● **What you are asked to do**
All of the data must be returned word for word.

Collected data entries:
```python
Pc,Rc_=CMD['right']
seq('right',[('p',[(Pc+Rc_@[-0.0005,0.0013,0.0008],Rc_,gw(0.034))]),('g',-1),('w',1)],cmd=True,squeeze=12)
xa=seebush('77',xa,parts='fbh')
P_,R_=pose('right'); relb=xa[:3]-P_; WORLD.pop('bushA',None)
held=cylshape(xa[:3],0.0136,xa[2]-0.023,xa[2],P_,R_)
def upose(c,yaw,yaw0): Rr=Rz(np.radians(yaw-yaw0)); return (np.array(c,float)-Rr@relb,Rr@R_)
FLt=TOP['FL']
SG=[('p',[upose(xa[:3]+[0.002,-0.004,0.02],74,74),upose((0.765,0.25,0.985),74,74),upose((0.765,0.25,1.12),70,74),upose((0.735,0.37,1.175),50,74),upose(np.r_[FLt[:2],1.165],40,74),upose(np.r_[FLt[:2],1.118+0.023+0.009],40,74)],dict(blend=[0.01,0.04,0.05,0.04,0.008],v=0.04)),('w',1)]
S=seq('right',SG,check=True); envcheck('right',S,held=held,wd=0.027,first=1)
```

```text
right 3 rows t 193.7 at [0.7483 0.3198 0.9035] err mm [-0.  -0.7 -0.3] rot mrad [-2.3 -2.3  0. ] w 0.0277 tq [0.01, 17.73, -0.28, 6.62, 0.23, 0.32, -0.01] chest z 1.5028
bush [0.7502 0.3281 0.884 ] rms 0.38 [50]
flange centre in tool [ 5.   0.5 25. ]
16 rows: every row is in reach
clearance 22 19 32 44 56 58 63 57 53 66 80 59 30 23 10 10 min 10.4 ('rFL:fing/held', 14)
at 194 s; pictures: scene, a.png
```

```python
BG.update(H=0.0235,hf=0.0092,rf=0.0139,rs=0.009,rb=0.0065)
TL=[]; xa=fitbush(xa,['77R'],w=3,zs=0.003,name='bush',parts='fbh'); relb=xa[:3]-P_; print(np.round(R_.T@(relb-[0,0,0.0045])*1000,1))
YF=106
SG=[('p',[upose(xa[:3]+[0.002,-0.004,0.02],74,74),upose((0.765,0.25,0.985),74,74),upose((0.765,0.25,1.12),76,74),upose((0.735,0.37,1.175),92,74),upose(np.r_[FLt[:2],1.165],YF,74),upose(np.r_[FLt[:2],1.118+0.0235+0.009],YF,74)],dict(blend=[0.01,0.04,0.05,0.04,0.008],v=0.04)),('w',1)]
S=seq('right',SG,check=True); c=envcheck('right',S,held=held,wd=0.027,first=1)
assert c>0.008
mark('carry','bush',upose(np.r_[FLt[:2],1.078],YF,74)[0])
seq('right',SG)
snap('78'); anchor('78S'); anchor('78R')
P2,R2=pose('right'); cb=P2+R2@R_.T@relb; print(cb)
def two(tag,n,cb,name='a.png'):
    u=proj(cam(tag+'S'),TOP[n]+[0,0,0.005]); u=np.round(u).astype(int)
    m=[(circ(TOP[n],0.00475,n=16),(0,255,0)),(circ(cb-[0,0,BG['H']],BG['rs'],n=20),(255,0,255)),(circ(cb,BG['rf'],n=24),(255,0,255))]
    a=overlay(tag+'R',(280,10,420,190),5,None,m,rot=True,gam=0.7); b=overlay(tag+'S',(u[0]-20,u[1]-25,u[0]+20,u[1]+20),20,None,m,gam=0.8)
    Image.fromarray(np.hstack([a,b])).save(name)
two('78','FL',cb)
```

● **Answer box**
```python
Pc,Rc_=CMD['right']
seq('right',[('p',[(Pc+Rc_@[-0.0005,0.0013,0.0008],Rc_,gw(0.034))]),('g',-1),('w',1)],cmd=True,squeeze=12)
xa=seebush('77',xa,parts='fbh')
P_,R_=pose('right'); relb=xa[:3]-P_; WORLD.pop('bushA',None)
held=cylshape(xa[:3],0.0136,xa[2]-0.023,xa[2],P_,R_)
def upose(c,yaw,yaw0): Rr=Rz(np.radians(yaw-yaw0)); return (np.array(c,float)-Rr@relb,Rr@R_)
FLt=TOP['FL']
SG=[('p',[upose(xa[:3]+[0.002,-0.004,0.02],74,74),upose((0.765,0.25,0.985),74,74),upose((0.765,0.25,1.12),70,74),upose((0.735,0.37,1.175),50,74),upose(np.r_[FLt[:2],1.165],40,74),upose(np.r_[FLt[:2],1.118+0.023+0.009],40,74)],dict(blend=[0.01,0.04,0.05,0.04,0.008],v=0.04)),('w',1)]
S=seq('right',SG,check=True); envcheck('right',S,held=held,wd=0.027,first=1)
```

```text
right 3 rows t 193.7 at [0.7483 0.3198 0.9035] err mm [-0.  -0.7 -0.3] rot mrad [-2.3 -2.3  0. ] w 0.0277 tq [0.01, 17.73, -0.28, 6.62, 0.23, 0.32, -0.01] chest z 1.5028
bush [0.7502 0.3281 0.884 ] rms 0.38 [50]
flange centre in tool [ 5.   0.5 25. ]
16 rows: every row is in reach
clearance 22 19 32 44 56 58 63 57 53 66 80 59 30 23 10 10 min 10.4 ('rFL:fing/held', 14)
at 194 s; pictures: scene, a.png
```

```python
BG.update(H=0.0235,hf=0.0092,rf=0.0139,rs=0.009,rb=0.0065)
TL=[]; xa=fitbush(xa,['77R'],w=3,zs=0.003,name='bush',parts='fbh'); relb=xa[:3]-P_; print(np.round(R_.T@(relb-[0,0,0.0045])*1000,1))
YF=106
SG=[('p',[upose(xa[:3]+[0.002,-0.004,0.02],74,74),upose((0.765,0.25,0.985),74,74),upose((0.765,0.25,1.12),76,74),upose((0.735,0.37,1.175),92,74),upose(np.r_[FLt[:2],1.165],YF,74),upose(np.r_[FLt[:2],1.118+0.0235+0.009],YF,74)],dict(blend=[0.01,0.04,0.05,0.04,0.008],v=0.04)),('w',1)]
S=seq('right',SG,check=True); c=envcheck('right',S,held=held,wd=0.027,first=1)
assert c>0.008
mark('carry','bush',upose(np.r_[FLt[:2],1.078],YF,74)[0])
seq('right',SG)
snap('78'); anchor('78S'); anchor('78R')
P2,R2=pose('right'); cb=P2+R2@R_.T@relb; print(cb)
def two(tag,n,cb,name='a.png'):
    u=proj(cam(tag+'S'),TOP[n]+[0,0,0.005]); u=np.round(u).astype(int)
    m=[(circ(TOP[n],0.00475,n=16),(0,255,0)),(circ(cb-[0,0,BG['H']],BG['rs'],n=20),(255,0,255)),(circ(cb,BG['rf'],n=24),(255,0,255))]
    a=overlay(tag+'R',(280,10,420,190),5,None,m,rot=True,gam=0.7); b=overlay(tag+'S',(u[0]-20,u[1]-25,u[0]+20,u[1]+20),20,None,m,gam=0.8)
    Image.fromarray(np.hstack([a,b])).save(name)
two('78','FL',cb)
```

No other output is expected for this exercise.